More concretely, I am doing research in various areas of philosophy, (e.g., philosophy of education, pragmatist epistemology, metaphysics, etc.), Habermasian social theory, developmental psychology, embodied theories of cognition, Bayesian inference, cultural evolution, and various subdomains within the complexity sciences.

Three of the questions I'm currently doing research on include:

- What are general epistemic principles of procedural rigor which have been tested and validated in various contexts of inquiry?

Charles Sanders Peirce, in “The Fixation of Belief”, noted that the methods of inquiry and justification we now take for granted, themselves required justification. And those methods gained validity through the experimentation with, and observed failures of, other methods. He lists, e.g., the methods of tenacity, authority, and appealing to a priori reasoning as modes of justification which we have seen fail to account for the claims they attempted to justify . As educators, we must be aware of, act in light of, and improve the methods of inquiry and justification which are currently being used in a community of inquirers.

- What is the relationship between Neo-Piagetian theories of cognitive development and Bayesian Inference models of learning?

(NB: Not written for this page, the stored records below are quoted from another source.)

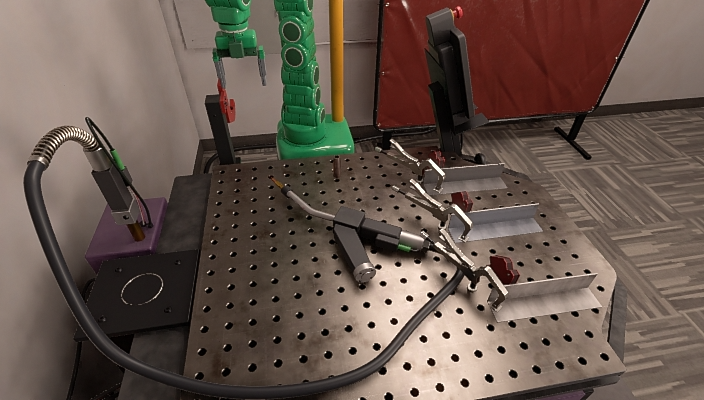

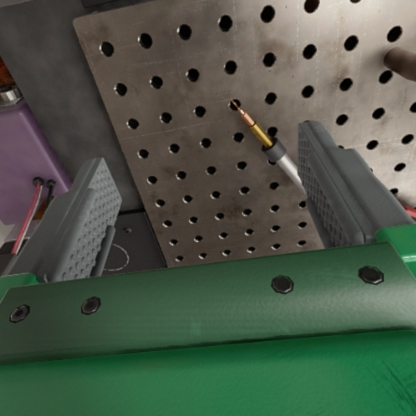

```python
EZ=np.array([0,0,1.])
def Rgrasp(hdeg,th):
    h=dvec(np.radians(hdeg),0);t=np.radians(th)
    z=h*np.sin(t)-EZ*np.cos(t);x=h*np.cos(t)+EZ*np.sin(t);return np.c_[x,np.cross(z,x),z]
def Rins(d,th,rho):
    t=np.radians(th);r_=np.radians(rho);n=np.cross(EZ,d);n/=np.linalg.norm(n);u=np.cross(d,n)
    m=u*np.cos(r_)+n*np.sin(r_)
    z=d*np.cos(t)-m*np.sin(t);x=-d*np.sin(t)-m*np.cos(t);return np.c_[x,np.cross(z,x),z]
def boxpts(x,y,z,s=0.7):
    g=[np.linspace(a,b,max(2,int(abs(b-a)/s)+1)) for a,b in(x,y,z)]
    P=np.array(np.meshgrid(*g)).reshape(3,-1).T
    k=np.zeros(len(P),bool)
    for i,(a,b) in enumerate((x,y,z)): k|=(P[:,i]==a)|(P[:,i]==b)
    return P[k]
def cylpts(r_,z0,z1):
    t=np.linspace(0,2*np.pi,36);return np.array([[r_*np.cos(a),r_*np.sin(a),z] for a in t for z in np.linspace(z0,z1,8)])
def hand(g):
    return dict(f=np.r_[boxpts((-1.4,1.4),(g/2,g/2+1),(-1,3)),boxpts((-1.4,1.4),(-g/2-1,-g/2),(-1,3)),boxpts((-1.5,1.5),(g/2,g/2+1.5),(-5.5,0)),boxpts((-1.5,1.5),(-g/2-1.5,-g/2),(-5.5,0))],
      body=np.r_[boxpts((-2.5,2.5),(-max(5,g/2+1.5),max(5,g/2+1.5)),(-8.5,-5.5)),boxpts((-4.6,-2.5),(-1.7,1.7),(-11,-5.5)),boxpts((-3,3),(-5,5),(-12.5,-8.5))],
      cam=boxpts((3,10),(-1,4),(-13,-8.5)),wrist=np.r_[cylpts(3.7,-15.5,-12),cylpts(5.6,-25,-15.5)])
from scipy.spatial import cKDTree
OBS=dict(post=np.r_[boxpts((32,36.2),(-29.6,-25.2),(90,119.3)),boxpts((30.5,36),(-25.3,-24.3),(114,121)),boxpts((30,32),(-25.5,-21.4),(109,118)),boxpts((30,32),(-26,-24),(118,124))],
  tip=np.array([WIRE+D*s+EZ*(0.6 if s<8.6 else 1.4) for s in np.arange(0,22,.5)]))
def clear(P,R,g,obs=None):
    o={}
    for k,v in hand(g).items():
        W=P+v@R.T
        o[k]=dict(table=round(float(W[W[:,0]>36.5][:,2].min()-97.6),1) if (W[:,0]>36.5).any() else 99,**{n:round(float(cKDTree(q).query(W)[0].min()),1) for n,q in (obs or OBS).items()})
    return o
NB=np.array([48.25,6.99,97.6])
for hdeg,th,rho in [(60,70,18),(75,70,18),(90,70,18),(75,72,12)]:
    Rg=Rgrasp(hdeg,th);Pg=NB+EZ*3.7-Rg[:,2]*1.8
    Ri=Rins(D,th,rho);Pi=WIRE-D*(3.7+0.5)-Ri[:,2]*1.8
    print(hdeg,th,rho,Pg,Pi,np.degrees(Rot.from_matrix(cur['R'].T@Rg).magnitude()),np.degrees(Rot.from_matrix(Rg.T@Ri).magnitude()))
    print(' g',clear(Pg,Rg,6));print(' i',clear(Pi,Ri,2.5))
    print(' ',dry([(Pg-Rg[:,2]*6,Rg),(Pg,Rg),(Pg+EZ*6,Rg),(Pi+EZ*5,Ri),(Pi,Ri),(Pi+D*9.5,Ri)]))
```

Neo-Piagetian developmental theorists, have modeled cognitive development as a series of successive, hierarchical integrations of increasing cognitive complexity. In this paradigm, each conceptual element in a developmental "stage" acts as a coordinating basis for the previous elements while achieving skill proficiency at a lower level is a prerequisite for higher order skill integration. This process occurs as the organism faces (and is able to recognize) problems of increasing complexity. The human learns, and develops, through a process of acting on, receiving feedback from, and mentally modeling the environment.

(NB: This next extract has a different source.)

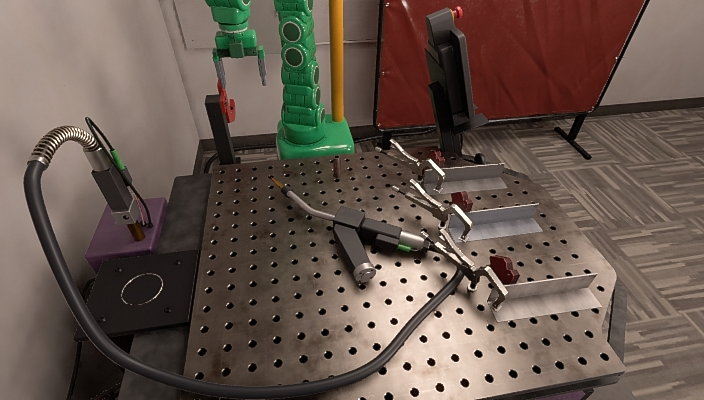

This view has interesting alignments with research in enactivist cognitive science that is explicitly utilizing Bayesian theories of inference. In some areas of this research, the organism is said to have a certain 'generative model' of its environment. For the human, higher order neural structures coordinate the lower level neuron ensembles by sending 'predictions' of lower level state on the basis of a generative model. (These predictions can also serve as actions under this view; i.e., I can check the reliability of my generative model by trying to accomplish something.) Then the lower level architectures "send up" prediction errors to help correct the generative model. In this conception, each organism is enacting a cycle of: act on the environment -> receive feedback from the environment -> create an internal model of the environment. Through this cycle, the organism becomes more capacitated to interact in such a way that it can achieve its goals. 

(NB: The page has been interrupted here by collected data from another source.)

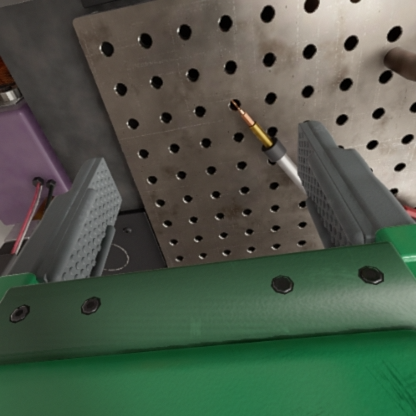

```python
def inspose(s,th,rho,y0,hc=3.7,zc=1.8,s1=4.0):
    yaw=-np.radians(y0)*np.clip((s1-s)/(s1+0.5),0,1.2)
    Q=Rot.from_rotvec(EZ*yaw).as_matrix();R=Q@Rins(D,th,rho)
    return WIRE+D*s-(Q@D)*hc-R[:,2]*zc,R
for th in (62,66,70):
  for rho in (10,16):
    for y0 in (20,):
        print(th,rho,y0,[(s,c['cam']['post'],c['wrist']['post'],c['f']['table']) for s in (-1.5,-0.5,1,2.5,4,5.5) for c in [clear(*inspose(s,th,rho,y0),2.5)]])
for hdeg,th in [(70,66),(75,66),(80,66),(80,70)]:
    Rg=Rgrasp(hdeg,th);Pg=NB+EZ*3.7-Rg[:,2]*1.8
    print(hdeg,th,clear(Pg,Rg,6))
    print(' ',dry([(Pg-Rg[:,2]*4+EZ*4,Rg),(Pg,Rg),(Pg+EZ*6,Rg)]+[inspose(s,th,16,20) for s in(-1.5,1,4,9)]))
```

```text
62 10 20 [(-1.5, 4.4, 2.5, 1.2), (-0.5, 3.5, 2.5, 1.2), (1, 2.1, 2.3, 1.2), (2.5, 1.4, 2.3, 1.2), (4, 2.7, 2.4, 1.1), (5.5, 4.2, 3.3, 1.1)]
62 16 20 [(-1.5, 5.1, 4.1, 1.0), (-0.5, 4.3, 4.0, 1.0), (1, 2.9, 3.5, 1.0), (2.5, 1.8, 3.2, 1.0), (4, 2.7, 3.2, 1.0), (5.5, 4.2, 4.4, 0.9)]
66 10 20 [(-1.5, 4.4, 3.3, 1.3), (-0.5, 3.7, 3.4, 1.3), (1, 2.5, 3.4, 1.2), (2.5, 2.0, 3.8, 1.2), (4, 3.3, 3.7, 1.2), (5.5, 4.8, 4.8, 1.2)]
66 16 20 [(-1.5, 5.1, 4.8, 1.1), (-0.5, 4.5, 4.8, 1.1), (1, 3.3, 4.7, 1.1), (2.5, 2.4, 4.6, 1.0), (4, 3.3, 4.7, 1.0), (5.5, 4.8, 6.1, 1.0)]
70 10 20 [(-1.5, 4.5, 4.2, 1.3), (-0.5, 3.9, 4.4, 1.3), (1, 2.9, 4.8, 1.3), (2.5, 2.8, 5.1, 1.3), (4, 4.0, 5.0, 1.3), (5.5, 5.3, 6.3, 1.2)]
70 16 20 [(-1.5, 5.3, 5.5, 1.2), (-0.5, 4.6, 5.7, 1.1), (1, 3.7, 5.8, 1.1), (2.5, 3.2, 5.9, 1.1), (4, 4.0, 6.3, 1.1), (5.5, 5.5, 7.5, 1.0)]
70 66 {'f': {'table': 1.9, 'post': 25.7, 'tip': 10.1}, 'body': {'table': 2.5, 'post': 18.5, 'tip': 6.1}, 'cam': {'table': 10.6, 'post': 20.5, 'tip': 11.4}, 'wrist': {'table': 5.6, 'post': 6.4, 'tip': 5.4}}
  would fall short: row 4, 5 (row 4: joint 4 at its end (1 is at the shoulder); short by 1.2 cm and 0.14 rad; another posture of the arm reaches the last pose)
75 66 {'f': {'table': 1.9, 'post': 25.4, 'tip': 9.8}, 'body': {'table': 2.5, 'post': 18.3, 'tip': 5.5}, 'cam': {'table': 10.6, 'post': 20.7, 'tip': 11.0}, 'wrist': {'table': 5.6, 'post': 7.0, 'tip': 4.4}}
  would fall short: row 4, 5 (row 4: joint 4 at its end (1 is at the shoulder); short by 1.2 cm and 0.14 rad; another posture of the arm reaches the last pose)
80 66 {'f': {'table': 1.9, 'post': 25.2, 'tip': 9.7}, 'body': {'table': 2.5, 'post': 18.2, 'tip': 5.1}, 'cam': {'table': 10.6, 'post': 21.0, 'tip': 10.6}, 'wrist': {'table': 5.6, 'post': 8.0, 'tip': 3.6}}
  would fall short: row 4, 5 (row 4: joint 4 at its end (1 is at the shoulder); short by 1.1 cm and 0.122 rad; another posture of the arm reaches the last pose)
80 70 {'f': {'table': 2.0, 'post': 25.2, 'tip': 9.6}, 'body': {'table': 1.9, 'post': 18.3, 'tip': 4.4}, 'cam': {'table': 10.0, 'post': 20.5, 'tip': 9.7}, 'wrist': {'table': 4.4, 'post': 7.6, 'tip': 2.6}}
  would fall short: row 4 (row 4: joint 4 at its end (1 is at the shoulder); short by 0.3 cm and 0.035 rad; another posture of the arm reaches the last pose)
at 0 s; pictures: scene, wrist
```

While alignments between Piagetian and enactivist theories in cognitive science have been acknowledged, I don't believe they have been sufficiently explored. This area of my work brings up very interesting questions in the study of cognitive development, artificial intelligence, and robotics.

- What are the qualities of a socio-cultural system which supports (and hinders) epistemically principled learning?

When we are thinking about learning, it becomes increasingly clear that social interaction is critical to the individual's development and the evolution of the species. The resulting question is thus: what kind of social interactions result in an individual, and a culture, being epistemically capacitated to act on the basis of its values?

For example, there are a number of cultural mores and institutional policies which hinder the creation of an optimal learning environment. These can be as simple as having a boss who doesn't want to have their opinion disagreed with. They can also be quite complex, such as the ways in which financial incentivization create contexts in which actors working on critical problems are disincentivized to share information with one another because they are operating in competing organizations. In either case, epistemically principled learning is being hindered due to cultural and/or institutional structures. In order to create learning environments that are commensurate to the problems we are facing in the 21st century, we must be able to identify pathological socio-cultural dynamics and design alternatives which account for them in a holistic way.